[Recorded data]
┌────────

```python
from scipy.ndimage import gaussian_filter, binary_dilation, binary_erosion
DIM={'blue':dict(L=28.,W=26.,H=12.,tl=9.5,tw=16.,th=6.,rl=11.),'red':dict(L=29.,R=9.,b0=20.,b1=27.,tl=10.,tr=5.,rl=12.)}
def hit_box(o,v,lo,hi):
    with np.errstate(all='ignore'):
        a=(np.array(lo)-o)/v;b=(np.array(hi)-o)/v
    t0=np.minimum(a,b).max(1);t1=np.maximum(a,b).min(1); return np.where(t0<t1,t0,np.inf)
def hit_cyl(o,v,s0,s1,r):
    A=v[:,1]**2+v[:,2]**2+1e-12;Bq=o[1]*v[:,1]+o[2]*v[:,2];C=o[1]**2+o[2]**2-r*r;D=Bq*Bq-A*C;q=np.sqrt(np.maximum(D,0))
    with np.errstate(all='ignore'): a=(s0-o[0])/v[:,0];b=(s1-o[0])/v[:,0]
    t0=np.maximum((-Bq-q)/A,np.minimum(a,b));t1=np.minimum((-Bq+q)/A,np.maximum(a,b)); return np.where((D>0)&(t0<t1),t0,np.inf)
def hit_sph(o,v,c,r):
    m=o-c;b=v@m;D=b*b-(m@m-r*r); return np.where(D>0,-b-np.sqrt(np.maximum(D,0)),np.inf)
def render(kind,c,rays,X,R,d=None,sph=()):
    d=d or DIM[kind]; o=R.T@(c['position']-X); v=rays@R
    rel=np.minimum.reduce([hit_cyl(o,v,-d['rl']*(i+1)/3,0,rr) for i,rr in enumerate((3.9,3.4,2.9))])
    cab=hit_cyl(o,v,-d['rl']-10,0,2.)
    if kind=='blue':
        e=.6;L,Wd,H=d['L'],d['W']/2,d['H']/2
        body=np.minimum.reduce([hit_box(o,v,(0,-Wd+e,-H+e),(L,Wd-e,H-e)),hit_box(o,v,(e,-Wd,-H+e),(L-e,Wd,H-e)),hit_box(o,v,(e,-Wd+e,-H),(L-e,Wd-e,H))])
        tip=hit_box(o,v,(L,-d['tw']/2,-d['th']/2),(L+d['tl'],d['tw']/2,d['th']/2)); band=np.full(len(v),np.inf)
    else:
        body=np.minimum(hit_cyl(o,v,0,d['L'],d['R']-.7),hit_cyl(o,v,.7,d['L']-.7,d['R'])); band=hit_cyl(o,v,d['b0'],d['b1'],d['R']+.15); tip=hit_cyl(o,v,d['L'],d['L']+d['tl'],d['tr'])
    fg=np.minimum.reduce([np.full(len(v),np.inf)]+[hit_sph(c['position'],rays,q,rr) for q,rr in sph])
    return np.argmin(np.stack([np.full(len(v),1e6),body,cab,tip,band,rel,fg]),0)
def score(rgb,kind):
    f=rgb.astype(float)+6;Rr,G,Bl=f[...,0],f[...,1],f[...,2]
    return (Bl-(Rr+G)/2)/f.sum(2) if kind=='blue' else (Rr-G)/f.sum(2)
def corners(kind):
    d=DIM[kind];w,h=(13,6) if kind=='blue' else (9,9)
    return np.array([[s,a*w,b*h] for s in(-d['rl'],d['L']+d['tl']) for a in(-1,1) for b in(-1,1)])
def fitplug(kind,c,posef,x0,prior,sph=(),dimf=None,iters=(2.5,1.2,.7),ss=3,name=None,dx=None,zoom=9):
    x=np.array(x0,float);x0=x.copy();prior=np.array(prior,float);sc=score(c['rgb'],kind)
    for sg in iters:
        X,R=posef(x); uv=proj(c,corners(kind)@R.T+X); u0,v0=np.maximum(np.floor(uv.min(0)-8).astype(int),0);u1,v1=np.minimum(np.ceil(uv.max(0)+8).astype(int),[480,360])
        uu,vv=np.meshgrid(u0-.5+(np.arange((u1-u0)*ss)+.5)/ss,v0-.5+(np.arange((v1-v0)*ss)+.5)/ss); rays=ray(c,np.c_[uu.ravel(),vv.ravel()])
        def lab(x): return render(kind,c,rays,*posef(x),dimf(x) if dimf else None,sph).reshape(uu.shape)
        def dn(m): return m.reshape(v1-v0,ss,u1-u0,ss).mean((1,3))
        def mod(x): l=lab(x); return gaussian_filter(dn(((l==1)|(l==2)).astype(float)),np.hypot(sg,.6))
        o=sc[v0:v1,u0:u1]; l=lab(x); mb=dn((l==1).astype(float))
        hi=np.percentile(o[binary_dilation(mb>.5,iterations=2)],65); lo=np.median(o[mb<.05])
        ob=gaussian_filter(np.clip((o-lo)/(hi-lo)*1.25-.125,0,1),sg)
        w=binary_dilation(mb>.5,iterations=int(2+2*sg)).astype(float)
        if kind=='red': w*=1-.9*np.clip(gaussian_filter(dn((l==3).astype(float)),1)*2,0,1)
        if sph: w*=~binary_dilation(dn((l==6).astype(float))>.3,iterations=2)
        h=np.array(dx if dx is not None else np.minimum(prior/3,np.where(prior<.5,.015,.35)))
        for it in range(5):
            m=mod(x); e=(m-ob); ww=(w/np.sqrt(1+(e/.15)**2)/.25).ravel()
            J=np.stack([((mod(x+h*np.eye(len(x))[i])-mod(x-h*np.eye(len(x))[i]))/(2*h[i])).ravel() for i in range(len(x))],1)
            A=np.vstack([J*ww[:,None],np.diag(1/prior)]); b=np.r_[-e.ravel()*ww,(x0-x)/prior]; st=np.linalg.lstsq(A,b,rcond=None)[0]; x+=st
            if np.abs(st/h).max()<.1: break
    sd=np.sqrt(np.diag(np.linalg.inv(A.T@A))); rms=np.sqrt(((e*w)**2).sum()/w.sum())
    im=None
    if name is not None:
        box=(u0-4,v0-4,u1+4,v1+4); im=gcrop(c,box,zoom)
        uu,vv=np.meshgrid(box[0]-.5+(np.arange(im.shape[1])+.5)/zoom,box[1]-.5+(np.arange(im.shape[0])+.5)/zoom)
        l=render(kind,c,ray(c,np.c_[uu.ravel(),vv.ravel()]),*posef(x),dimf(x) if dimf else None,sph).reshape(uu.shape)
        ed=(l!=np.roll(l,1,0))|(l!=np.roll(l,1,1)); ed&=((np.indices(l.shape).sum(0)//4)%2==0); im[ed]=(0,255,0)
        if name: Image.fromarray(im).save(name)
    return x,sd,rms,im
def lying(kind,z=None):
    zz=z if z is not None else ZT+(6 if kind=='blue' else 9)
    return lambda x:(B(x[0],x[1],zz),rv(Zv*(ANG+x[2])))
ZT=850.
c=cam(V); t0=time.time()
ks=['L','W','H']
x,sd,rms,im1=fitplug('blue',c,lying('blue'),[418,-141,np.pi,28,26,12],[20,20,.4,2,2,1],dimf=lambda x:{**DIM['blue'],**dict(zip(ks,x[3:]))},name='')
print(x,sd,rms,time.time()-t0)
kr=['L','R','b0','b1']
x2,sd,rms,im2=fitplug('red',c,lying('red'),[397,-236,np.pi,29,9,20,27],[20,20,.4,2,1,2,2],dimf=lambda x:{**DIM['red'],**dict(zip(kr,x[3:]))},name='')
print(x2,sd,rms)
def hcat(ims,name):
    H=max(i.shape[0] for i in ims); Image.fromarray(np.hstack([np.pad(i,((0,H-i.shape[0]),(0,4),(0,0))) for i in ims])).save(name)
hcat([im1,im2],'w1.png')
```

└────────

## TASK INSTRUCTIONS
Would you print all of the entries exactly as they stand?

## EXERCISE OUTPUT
```python
from scipy.ndimage import gaussian_filter, binary_dilation, binary_erosion
DIM={'blue':dict(L=28.,W=26.,H=12.,tl=9.5,tw=16.,th=6.,rl=11.),'red':dict(L=29.,R=9.,b0=20.,b1=27.,tl=10.,tr=5.,rl=12.)}
def hit_box(o,v,lo,hi):
    with np.errstate(all='ignore'):
        a=(np.array(lo)-o)/v;b=(np.array(hi)-o)/v
    t0=np.minimum(a,b).max(1);t1=np.maximum(a,b).min(1); return np.where(t0<t1,t0,np.inf)
def hit_cyl(o,v,s0,s1,r):
    A=v[:,1]**2+v[:,2]**2+1e-12;Bq=o[1]*v[:,1]+o[2]*v[:,2];C=o[1]**2+o[2]**2-r*r;D=Bq*Bq-A*C;q=np.sqrt(np.maximum(D,0))
    with np.errstate(all='ignore'): a=(s0-o[0])/v[:,0];b=(s1-o[0])/v[:,0]
    t0=np.maximum((-Bq-q)/A,np.minimum(a,b));t1=np.minimum((-Bq+q)/A,np.maximum(a,b)); return np.where((D>0)&(t0<t1),t0,np.inf)
def hit_sph(o,v,c,r):
    m=o-c;b=v@m;D=b*b-(m@m-r*r); return np.where(D>0,-b-np.sqrt(np.maximum(D,0)),np.inf)
def render(kind,c,rays,X,R,d=None,sph=()):
    d=d or DIM[kind]; o=R.T@(c['position']-X); v=rays@R
    rel=np.minimum.reduce([hit_cyl(o,v,-d['rl']*(i+1)/3,0,rr) for i,rr in enumerate((3.9,3.4,2.9))])
    cab=hit_cyl(o,v,-d['rl']-10,0,2.)
    if kind=='blue':
        e=.6;L,Wd,H=d['L'],d['W']/2,d['H']/2
        body=np.minimum.reduce([hit_box(o,v,(0,-Wd+e,-H+e),(L,Wd-e,H-e)),hit_box(o,v,(e,-Wd,-H+e),(L-e,Wd,H-e)),hit_box(o,v,(e,-Wd+e,-H),(L-e,Wd-e,H))])
        tip=hit_box(o,v,(L,-d['tw']/2,-d['th']/2),(L+d['tl'],d['tw']/2,d['th']/2)); band=np.full(len(v),np.inf)
    else:
        body=np.minimum(hit_cyl(o,v,0,d['L'],d['R']-.7),hit_cyl(o,v,.7,d['L']-.7,d['R'])); band=hit_cyl(o,v,d['b0'],d['b1'],d['R']+.15); tip=hit_cyl(o,v,d['L'],d['L']+d['tl'],d['tr'])
    fg=np.minimum.reduce([np.full(len(v),np.inf)]+[hit_sph(c['position'],rays,q,rr) for q,rr in sph])
    return np.argmin(np.stack([np.full(len(v),1e6),body,cab,tip,band,rel,fg]),0)
def score(rgb,kind):
    f=rgb.astype(float)+6;Rr,G,Bl=f[...,0],f[...,1],f[...,2]
    return (Bl-(Rr+G)/2)/f.sum(2) if kind=='blue' else (Rr-G)/f.sum(2)
def corners(kind):
    d=DIM[kind];w,h=(13,6) if kind=='blue' else (9,9)
    return np.array([[s,a*w,b*h] for s in(-d['rl'],d['L']+d['tl']) for a in(-1,1) for b in(-1,1)])
def fitplug(kind,c,posef,x0,prior,sph=(),dimf=None,iters=(2.5,1.2,.7),ss=3,name=None,dx=None,zoom=9):
    x=np.array(x0,float);x0=x.copy();prior=np.array(prior,float);sc=score(c['rgb'],kind)
    for sg in iters:
        X,R=posef(x); uv=proj(c,corners(kind)@R.T+X); u0,v0=np.maximum(np.floor(uv.min(0)-8).astype(int),0);u1,v1=np.minimum(np.ceil(uv.max(0)+8).astype(int),[480,360])
        uu,vv=np.meshgrid(u0-.5+(np.arange((u1-u0)*ss)+.5)/ss,v0-.5+(np.arange((v1-v0)*ss)+.5)/ss); rays=ray(c,np.c_[uu.ravel(),vv.ravel()])
        def lab(x): return render(kind,c,rays,*posef(x),dimf(x) if dimf else None,sph).reshape(uu.shape)
        def dn(m): return m.reshape(v1-v0,ss,u1-u0,ss).mean((1,3))
        def mod(x): l=lab(x); return gaussian_filter(dn(((l==1)|(l==2)).astype(float)),np.hypot(sg,.6))
        o=sc[v0:v1,u0:u1]; l=lab(x); mb=dn((l==1).astype(float))
        hi=np.percentile(o[binary_dilation(mb>.5,iterations=2)],65); lo=np.median(o[mb<.05])
        ob=gaussian_filter(np.clip((o-lo)/(hi-lo)*1.25-.125,0,1),sg)
        w=binary_dilation(mb>.5,iterations=int(2+2*sg)).astype(float)
        if kind=='red': w*=1-.9*np.clip(gaussian_filter(dn((l==3).astype(float)),1)*2,0,1)
        if sph: w*=~binary_dilation(dn((l==6).astype(float))>.3,iterations=2)
        h=np.array(dx if dx is not None else np.minimum(prior/3,np.where(prior<.5,.015,.35)))
        for it in range(5):
            m=mod(x); e=(m-ob); ww=(w/np.sqrt(1+(e/.15)**2)/.25).ravel()
            J=np.stack([((mod(x+h*np.eye(len(x))[i])-mod(x-h*np.eye(len(x))[i]))/(2*h[i])).ravel() for i in range(len(x))],1)
            A=np.vstack([J*ww[:,None],np.diag(1/prior)]); b=np.r_[-e.ravel()*ww,(x0-x)/prior]; st=np.linalg.lstsq(A,b,rcond=None)[0]; x+=st
            if np.abs(st/h).max()<.1: break
    sd=np.sqrt(np.diag(np.linalg.inv(A.T@A))); rms=np.sqrt(((e*w)**2).sum()/w.sum())
    im=None
    if name is not None:
        box=(u0-4,v0-4,u1+4,v1+4); im=gcrop(c,box,zoom)
        uu,vv=np.meshgrid(box[0]-.5+(np.arange(im.shape[1])+.5)/zoom,box[1]-.5+(np.arange(im.shape[0])+.5)/zoom)
        l=render(kind,c,ray(c,np.c_[uu.ravel(),vv.ravel()]),*posef(x),dimf(x) if dimf else None,sph).reshape(uu.shape)
        ed=(l!=np.roll(l,1,0))|(l!=np.roll(l,1,1)); ed&=((np.indices(l.shape).sum(0)//4)%2==0); im[ed]=(0,255,0)
        if name: Image.fromarray(im).save(name)
    return x,sd,rms,im
def lying(kind,z=None):
    zz=z if z is not None else ZT+(6 if kind=='blue' else 9)
    return lambda x:(B(x[0],x[1],zz),rv(Zv*(ANG+x[2])))
ZT=850.
c=cam(V); t0=time.time()
ks=['L','W','H']
x,sd,rms,im1=fitplug('blue',c,lying('blue'),[418,-141,np.pi,28,26,12],[20,20,.4,2,2,1],dimf=lambda x:{**DIM['blue'],**dict(zip(ks,x[3:]))},name='')
print(x,sd,rms,time.time()-t0)
kr=['L','R','b0','b1']
x2,sd,rms,im2=fitplug('red',c,lying('red'),[397,-236,np.pi,29,9,20,27],[20,20,.4,2,1,2,2],dimf=lambda x:{**DIM['red'],**dict(zip(kr,x[3:]))},name='')
print(x2,sd,rms)
def hcat(ims,name):
    H=max(i.shape[0] for i in ims); Image.fromarray(np.hstack([np.pad(i,((0,H-i.shape[0]),(0,4),(0,0))) for i in ims])).save(name)
hcat([im1,im2],'w1.png')
```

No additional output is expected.